Financial repression

The phrase "financial repression", popularised by US scholar Carmen Reinhart, springs to mind. The senior fellow at the Peterson Institute for International ­Economics argued in a paper for the International ­Monetary Fund in May, The Liquidation of Government Debt, that governments were only able to get out the post-war debt through negative real interest rates over 20 years.

"We are not talking about hyperinflation here," ­Bruckbauer told the fund selectors and ­portfolio managers listening to his keynote address at the Austria Forum. "Even inflation rates of four to five per cent would do the trick over ten to 20 years."

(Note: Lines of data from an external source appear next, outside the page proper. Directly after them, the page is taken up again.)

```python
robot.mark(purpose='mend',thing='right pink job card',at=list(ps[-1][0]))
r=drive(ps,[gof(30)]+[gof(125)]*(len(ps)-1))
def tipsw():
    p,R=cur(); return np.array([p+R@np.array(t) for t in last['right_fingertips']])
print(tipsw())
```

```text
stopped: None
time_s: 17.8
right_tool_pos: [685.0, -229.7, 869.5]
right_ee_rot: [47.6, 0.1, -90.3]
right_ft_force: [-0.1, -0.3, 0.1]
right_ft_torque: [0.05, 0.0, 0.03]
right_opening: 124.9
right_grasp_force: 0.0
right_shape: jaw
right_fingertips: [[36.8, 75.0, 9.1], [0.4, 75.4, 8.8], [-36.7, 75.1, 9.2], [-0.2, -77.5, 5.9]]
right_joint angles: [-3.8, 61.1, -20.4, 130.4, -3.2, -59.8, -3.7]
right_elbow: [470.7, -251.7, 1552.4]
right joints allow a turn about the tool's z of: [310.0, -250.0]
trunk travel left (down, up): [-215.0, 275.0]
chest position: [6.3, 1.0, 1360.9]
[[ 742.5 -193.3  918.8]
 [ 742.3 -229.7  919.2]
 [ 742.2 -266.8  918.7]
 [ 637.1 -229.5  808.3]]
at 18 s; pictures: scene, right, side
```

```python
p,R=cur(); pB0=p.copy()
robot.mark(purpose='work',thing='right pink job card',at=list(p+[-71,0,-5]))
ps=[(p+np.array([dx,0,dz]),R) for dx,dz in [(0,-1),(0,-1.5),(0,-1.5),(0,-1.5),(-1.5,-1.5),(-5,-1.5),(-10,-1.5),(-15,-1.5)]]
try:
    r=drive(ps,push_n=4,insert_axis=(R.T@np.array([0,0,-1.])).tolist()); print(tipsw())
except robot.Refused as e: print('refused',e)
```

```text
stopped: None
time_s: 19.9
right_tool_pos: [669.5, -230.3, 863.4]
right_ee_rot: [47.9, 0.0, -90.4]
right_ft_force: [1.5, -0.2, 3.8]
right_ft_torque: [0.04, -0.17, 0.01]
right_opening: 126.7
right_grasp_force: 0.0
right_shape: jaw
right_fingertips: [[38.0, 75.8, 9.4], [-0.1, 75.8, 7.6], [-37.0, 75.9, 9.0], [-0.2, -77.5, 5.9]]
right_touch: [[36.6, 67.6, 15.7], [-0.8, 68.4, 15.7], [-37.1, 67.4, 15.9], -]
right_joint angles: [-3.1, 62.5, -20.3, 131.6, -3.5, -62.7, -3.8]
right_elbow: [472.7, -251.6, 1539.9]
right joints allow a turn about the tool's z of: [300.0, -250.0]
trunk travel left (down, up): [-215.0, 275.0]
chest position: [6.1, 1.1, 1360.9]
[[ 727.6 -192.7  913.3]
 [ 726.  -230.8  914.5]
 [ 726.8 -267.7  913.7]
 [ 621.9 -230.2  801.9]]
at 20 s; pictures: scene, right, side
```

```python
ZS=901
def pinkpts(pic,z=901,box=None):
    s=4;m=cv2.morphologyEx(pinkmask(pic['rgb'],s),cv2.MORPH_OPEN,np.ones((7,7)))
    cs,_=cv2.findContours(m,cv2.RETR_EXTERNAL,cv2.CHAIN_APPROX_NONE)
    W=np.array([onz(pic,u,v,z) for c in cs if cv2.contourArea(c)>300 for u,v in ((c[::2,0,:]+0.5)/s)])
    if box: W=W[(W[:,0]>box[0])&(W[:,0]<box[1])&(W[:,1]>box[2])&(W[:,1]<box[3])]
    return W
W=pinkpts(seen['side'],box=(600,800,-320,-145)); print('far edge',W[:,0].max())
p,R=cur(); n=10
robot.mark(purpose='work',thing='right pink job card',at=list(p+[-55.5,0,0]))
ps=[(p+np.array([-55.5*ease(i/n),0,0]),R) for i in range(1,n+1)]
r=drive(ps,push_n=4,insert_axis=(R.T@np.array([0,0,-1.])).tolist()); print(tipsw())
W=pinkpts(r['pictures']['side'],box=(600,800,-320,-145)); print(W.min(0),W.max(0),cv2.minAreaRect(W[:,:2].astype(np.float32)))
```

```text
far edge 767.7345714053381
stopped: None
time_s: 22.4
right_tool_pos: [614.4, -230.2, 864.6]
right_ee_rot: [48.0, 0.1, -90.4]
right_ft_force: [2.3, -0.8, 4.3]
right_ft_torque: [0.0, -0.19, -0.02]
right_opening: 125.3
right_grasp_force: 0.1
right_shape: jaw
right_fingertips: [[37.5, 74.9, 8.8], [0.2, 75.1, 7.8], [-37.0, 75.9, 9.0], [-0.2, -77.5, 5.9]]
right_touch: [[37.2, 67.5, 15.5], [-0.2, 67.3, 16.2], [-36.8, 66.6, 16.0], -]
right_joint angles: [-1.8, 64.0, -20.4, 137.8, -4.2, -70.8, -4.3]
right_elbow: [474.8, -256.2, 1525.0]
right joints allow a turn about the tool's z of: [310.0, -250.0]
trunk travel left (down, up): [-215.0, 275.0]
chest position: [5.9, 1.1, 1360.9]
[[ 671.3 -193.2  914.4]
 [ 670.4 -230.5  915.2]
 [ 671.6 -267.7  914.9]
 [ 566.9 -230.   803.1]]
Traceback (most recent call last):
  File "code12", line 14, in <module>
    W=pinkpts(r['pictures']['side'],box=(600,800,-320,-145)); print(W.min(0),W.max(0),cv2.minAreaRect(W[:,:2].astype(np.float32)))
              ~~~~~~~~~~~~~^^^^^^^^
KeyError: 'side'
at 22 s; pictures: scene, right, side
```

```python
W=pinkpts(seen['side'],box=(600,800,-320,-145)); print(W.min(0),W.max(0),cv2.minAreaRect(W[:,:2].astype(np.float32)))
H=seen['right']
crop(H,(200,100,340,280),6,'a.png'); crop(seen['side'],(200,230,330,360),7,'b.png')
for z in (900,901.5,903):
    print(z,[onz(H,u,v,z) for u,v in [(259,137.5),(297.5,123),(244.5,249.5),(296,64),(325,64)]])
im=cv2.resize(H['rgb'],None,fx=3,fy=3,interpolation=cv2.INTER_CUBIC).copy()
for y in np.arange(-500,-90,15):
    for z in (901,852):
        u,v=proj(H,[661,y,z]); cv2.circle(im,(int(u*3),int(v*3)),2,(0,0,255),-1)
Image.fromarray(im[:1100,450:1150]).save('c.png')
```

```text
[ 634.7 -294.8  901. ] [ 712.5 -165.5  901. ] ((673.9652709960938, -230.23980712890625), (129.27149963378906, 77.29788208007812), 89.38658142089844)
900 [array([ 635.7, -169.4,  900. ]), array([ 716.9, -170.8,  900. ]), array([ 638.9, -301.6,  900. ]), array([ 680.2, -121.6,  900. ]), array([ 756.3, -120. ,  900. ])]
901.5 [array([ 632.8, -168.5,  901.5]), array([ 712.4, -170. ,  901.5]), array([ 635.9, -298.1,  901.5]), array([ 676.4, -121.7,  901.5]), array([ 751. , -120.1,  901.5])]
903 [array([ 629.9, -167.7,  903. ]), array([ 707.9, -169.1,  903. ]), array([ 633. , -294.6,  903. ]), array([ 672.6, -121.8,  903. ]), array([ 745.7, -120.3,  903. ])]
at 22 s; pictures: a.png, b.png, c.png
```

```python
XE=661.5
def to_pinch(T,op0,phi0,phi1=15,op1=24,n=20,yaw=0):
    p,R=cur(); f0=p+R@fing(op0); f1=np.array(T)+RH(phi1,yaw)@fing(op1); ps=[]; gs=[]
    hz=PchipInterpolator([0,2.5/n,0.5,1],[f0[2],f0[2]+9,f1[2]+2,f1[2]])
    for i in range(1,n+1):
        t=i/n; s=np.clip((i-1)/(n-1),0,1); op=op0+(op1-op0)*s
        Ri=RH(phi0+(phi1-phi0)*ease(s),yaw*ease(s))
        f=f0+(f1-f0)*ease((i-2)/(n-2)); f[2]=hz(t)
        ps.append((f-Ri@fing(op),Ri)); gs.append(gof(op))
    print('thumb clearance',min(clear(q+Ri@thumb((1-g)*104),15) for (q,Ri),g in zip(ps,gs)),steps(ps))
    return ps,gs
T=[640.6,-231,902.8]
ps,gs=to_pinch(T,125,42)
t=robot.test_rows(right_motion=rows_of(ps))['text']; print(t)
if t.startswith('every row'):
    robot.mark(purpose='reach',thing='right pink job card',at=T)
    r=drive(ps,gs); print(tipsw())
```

The economist's medicine also needs a disciplined patient, not only lower private savings. If governments started to balance their budgets and the European Central Bank keeps interest rates on long-term bonds low, even moderate nominal growth (real expansion plus inflation) might help to pay off debts quickly.

Public debt in advanced economies - today at the ­staggering level equal to economic output - could thus fall to below 90% of GDP by 2020, with an annual deficit of 2% and nominal growth of roughly 4%.

This notion does not sound completely preposterous. According to the IMF, annual nominal growth in advanced economies averaged 3.3% over the past ten years, despite the most severe recession since the Second World War.